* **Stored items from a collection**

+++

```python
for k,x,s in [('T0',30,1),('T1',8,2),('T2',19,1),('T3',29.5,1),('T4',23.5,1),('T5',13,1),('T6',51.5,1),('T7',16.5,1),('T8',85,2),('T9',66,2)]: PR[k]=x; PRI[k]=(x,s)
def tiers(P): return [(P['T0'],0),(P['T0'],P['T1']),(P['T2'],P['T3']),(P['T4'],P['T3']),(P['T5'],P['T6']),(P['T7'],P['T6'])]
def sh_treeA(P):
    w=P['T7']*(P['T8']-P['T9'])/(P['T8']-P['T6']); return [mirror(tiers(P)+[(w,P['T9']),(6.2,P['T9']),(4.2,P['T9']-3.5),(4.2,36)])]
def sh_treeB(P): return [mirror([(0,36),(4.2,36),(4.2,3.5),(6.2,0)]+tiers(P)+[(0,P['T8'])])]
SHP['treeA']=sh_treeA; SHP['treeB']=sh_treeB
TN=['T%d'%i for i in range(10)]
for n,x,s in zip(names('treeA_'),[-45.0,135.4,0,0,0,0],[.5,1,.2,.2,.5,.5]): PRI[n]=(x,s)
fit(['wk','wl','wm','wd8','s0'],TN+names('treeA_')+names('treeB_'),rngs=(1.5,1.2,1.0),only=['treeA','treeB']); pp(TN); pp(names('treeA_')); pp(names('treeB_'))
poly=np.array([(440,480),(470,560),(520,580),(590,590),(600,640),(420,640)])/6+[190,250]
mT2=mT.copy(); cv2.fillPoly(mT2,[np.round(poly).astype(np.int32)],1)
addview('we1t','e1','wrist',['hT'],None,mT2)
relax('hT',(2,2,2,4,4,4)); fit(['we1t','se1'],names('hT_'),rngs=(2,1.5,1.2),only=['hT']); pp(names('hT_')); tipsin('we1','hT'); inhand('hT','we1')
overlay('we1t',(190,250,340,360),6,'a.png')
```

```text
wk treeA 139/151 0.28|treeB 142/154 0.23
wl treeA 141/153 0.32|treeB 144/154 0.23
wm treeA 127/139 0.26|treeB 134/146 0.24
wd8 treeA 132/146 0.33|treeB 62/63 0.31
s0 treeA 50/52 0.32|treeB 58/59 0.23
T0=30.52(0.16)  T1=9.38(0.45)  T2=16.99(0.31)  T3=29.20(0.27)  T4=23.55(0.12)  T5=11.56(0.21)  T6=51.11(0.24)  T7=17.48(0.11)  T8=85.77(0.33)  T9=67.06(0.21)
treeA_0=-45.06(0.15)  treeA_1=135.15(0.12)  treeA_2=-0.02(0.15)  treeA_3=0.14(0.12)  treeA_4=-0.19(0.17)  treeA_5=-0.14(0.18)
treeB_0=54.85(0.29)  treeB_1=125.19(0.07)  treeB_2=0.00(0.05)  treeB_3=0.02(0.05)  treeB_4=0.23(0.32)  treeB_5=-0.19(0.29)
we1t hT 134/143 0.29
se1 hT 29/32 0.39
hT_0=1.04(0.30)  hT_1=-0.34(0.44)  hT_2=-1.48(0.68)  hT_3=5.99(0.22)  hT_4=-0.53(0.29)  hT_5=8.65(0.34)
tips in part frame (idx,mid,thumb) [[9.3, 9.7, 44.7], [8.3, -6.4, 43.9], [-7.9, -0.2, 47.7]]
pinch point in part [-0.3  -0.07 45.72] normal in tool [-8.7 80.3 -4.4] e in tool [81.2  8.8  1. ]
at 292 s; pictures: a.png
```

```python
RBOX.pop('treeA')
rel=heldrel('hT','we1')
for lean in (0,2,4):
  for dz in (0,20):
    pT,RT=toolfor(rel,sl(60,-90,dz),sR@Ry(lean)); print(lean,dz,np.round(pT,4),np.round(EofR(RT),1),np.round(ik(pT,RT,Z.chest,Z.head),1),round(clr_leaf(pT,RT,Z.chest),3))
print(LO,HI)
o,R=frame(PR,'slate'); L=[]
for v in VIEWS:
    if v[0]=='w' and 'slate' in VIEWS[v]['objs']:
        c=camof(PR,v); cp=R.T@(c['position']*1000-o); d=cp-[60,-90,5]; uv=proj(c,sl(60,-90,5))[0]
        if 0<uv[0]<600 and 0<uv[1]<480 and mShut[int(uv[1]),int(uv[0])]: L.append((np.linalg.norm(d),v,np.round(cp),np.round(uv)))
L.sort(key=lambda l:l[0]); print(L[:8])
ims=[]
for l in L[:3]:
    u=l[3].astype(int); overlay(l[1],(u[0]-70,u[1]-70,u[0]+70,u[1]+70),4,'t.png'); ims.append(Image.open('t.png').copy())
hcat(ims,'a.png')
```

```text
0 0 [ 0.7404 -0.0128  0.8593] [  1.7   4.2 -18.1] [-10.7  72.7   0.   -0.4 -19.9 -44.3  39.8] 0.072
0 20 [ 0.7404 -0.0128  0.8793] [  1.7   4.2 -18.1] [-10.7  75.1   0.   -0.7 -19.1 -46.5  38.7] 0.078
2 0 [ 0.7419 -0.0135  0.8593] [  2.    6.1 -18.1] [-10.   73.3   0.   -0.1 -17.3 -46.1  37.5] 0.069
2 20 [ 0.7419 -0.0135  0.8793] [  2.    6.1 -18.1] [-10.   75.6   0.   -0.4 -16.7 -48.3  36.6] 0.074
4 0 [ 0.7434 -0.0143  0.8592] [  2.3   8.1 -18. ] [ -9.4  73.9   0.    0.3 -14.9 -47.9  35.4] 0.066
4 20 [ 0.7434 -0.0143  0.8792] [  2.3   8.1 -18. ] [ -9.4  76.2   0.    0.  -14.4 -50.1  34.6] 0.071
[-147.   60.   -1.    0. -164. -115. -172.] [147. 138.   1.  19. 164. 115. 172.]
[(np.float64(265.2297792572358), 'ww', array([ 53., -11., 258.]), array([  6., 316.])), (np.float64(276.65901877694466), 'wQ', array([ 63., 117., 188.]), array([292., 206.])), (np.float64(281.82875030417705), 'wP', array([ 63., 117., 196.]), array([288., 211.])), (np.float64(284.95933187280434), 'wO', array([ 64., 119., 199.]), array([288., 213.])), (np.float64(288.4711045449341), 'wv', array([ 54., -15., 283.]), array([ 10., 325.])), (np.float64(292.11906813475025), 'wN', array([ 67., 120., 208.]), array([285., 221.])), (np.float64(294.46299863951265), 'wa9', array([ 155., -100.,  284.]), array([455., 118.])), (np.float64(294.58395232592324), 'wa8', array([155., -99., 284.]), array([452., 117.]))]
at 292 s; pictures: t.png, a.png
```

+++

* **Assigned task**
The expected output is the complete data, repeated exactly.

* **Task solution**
```python
for k,x,s in [('T0',30,1),('T1',8,2),('T2',19,1),('T3',29.5,1),('T4',23.5,1),('T5',13,1),('T6',51.5,1),('T7',16.5,1),('T8',85,2),('T9',66,2)]: PR[k]=x; PRI[k]=(x,s)
def tiers(P): return [(P['T0'],0),(P['T0'],P['T1']),(P['T2'],P['T3']),(P['T4'],P['T3']),(P['T5'],P['T6']),(P['T7'],P['T6'])]
def sh_treeA(P):
    w=P['T7']*(P['T8']-P['T9'])/(P['T8']-P['T6']); return [mirror(tiers(P)+[(w,P['T9']),(6.2,P['T9']),(4.2,P['T9']-3.5),(4.2,36)])]
def sh_treeB(P): return [mirror([(0,36),(4.2,36),(4.2,3.5),(6.2,0)]+tiers(P)+[(0,P['T8'])])]
SHP['treeA']=sh_treeA; SHP['treeB']=sh_treeB
TN=['T%d'%i for i in range(10)]
for n,x,s in zip(names('treeA_'),[-45.0,135.4,0,0,0,0],[.5,1,.2,.2,.5,.5]): PRI[n]=(x,s)
fit(['wk','wl','wm','wd8','s0'],TN+names('treeA_')+names('treeB_'),rngs=(1.5,1.2,1.0),only=['treeA','treeB']); pp(TN); pp(names('treeA_')); pp(names('treeB_'))
poly=np.array([(440,480),(470,560),(520,580),(590,590),(600,640),(420,640)])/6+[190,250]
mT2=mT.copy(); cv2.fillPoly(mT2,[np.round(poly).astype(np.int32)],1)
addview('we1t','e1','wrist',['hT'],None,mT2)
relax('hT',(2,2,2,4,4,4)); fit(['we1t','se1'],names('hT_'),rngs=(2,1.5,1.2),only=['hT']); pp(names('hT_')); tipsin('we1','hT'); inhand('hT','we1')
overlay('we1t',(190,250,340,360),6,'a.png')
```

```text
wk treeA 139/151 0.28|treeB 142/154 0.23
wl treeA 141/153 0.32|treeB 144/154 0.23
wm treeA 127/139 0.26|treeB 134/146 0.24
wd8 treeA 132/146 0.33|treeB 62/63 0.31
s0 treeA 50/52 0.32|treeB 58/59 0.23
T0=30.52(0.16)  T1=9.38(0.45)  T2=16.99(0.31)  T3=29.20(0.27)  T4=23.55(0.12)  T5=11.56(0.21)  T6=51.11(0.24)  T7=17.48(0.11)  T8=85.77(0.33)  T9=67.06(0.21)
treeA_0=-45.06(0.15)  treeA_1=135.15(0.12)  treeA_2=-0.02(0.15)  treeA_3=0.14(0.12)  treeA_4=-0.19(0.17)  treeA_5=-0.14(0.18)
treeB_0=54.85(0.29)  treeB_1=125.19(0.07)  treeB_2=0.00(0.05)  treeB_3=0.02(0.05)  treeB_4=0.23(0.32)  treeB_5=-0.19(0.29)
we1t hT 134/143 0.29
se1 hT 29/32 0.39
hT_0=1.04(0.30)  hT_1=-0.34(0.44)  hT_2=-1.48(0.68)  hT_3=5.99(0.22)  hT_4=-0.53(0.29)  hT_5=8.65(0.34)
tips in part frame (idx,mid,thumb) [[9.3, 9.7, 44.7], [8.3, -6.4, 43.9], [-7.9, -0.2, 47.7]]
pinch point in part [-0.3  -0.07 45.72] normal in tool [-8.7 80.3 -4.4] e in tool [81.2  8.8  1. ]
at 292 s; pictures: a.png
```

```python
RBOX.pop('treeA')
rel=heldrel('hT','we1')
for lean in (0,2,4):
  for dz in (0,20):
    pT,RT=toolfor(rel,sl(60,-90,dz),sR@Ry(lean)); print(lean,dz,np.round(pT,4),np.round(EofR(RT),1),np.round(ik(pT,RT,Z.chest,Z.head),1),round(clr_leaf(pT,RT,Z.chest),3))
print(LO,HI)
o,R=frame(PR,'slate'); L=[]
for v in VIEWS:
    if v[0]=='w' and 'slate' in VIEWS[v]['objs']:
        c=camof(PR,v); cp=R.T@(c['position']*1000-o); d=cp-[60,-90,5]; uv=proj(c,sl(60,-90,5))[0]
        if 0<uv[0]<600 and 0<uv[1]<480 and mShut[int(uv[1]),int(uv[0])]: L.append((np.linalg.norm(d),v,np.round(cp),np.round(uv)))
L.sort(key=lambda l:l[0]); print(L[:8])
ims=[]
for l in L[:3]:
    u=l[3].astype(int); overlay(l[1],(u[0]-70,u[1]-70,u[0]+70,u[1]+70),4,'t.png'); ims.append(Image.open('t.png').copy())
hcat(ims,'a.png')
```

```text
0 0 [ 0.7404 -0.0128  0.8593] [  1.7   4.2 -18.1] [-10.7  72.7   0.   -0.4 -19.9 -44.3  39.8] 0.072
0 20 [ 0.7404 -0.0128  0.8793] [  1.7   4.2 -18.1] [-10.7  75.1   0.   -0.7 -19.1 -46.5  38.7] 0.078
2 0 [ 0.7419 -0.0135  0.8593] [  2.    6.1 -18.1] [-10.   73.3   0.   -0.1 -17.3 -46.1  37.5] 0.069
2 20 [ 0.7419 -0.0135  0.8793] [  2.    6.1 -18.1] [-10.   75.6   0.   -0.4 -16.7 -48.3  36.6] 0.074
4 0 [ 0.7434 -0.0143  0.8592] [  2.3   8.1 -18. ] [ -9.4  73.9   0.    0.3 -14.9 -47.9  35.4] 0.066
4 20 [ 0.7434 -0.0143  0.8792] [  2.3   8.1 -18. ] [ -9.4  76.2   0.    0.  -14.4 -50.1  34.6] 0.071
[-147.   60.   -1.    0. -164. -115. -172.] [147. 138.   1.  19. 164. 115. 172.]
[(np.float64(265.2297792572358), 'ww', array([ 53., -11., 258.]), array([  6., 316.])), (np.float64(276.65901877694466), 'wQ', array([ 63., 117., 188.]), array([292., 206.])), (np.float64(281.82875030417705), 'wP', array([ 63., 117., 196.]), array([288., 211.])), (np.float64(284.95933187280434), 'wO', array([ 64., 119., 199.]), array([288., 213.])), (np.float64(288.4711045449341), 'wv', array([ 54., -15., 283.]), array([ 10., 325.])), (np.float64(292.11906813475025), 'wN', array([ 67., 120., 208.]), array([285., 221.])), (np.float64(294.46299863951265), 'wa9', array([ 155., -100.,  284.]), array([455., 118.])), (np.float64(294.58395232592324), 'wa8', array([155., -99., 284.]), array([452., 117.]))]
at 292 s; pictures: t.png, a.png
```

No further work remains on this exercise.